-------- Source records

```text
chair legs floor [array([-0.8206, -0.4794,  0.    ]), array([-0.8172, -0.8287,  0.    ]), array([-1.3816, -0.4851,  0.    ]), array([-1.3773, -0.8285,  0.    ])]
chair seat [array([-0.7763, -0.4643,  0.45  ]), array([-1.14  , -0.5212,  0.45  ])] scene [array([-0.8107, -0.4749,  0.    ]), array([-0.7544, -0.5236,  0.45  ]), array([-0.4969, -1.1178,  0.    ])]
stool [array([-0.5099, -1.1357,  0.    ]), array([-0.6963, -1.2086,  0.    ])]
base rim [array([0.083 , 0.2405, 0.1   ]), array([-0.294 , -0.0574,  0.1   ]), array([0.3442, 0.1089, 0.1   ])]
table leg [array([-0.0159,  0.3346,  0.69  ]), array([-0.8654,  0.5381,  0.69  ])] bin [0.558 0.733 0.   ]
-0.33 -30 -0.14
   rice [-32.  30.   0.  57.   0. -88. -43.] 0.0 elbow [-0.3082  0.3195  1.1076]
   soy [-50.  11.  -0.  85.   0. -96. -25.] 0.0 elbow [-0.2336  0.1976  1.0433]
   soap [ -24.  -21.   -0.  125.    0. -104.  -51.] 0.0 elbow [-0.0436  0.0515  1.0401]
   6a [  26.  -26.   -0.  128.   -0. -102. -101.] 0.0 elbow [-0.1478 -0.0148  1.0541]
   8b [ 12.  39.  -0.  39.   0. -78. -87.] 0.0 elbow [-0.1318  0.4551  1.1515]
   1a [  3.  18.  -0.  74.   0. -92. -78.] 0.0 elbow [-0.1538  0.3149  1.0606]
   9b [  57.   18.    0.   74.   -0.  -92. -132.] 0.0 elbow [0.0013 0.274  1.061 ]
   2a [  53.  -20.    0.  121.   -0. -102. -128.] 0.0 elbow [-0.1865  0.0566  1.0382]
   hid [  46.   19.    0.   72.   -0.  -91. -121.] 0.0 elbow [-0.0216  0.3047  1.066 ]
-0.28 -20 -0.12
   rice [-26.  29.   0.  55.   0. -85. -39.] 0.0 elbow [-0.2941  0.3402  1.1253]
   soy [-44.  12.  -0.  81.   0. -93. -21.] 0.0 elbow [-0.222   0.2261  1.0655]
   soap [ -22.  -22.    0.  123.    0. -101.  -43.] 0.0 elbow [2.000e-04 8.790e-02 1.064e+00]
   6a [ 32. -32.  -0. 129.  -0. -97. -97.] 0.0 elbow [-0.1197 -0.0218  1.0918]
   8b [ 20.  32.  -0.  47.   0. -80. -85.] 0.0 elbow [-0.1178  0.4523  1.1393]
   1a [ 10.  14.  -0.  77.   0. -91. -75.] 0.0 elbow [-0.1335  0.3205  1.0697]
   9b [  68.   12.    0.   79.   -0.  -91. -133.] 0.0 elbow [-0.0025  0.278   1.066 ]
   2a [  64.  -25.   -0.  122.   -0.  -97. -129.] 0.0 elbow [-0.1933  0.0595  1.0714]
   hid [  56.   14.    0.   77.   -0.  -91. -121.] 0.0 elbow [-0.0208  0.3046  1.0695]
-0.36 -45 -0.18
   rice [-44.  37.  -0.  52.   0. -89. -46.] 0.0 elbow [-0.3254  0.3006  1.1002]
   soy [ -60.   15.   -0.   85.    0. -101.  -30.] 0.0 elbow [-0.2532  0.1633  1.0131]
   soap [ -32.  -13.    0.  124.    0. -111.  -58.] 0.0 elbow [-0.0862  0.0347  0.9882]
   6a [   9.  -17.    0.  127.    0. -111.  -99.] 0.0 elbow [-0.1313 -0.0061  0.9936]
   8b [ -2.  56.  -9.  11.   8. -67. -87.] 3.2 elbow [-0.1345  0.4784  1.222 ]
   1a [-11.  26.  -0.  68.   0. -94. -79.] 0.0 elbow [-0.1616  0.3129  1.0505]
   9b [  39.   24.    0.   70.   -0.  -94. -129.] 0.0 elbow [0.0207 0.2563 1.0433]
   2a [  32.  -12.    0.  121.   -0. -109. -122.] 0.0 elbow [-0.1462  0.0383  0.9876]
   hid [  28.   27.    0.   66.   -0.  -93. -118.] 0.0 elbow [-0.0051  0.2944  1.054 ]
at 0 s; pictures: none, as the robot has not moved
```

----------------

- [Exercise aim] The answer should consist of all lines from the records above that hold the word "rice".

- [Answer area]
   rice [-32.  30.   0.  57.   0. -88. -43.] 0.0 elbow [-0.3082  0.3195  1.1076]
   rice [-26.  29.   0.  55.   0. -85. -39.] 0.0 elbow [-0.2941  0.3402  1.1253]
   rice [-44.  37.  -0.  52.   0. -89. -46.] 0.0 elbow [-0.3254  0.3006  1.1002]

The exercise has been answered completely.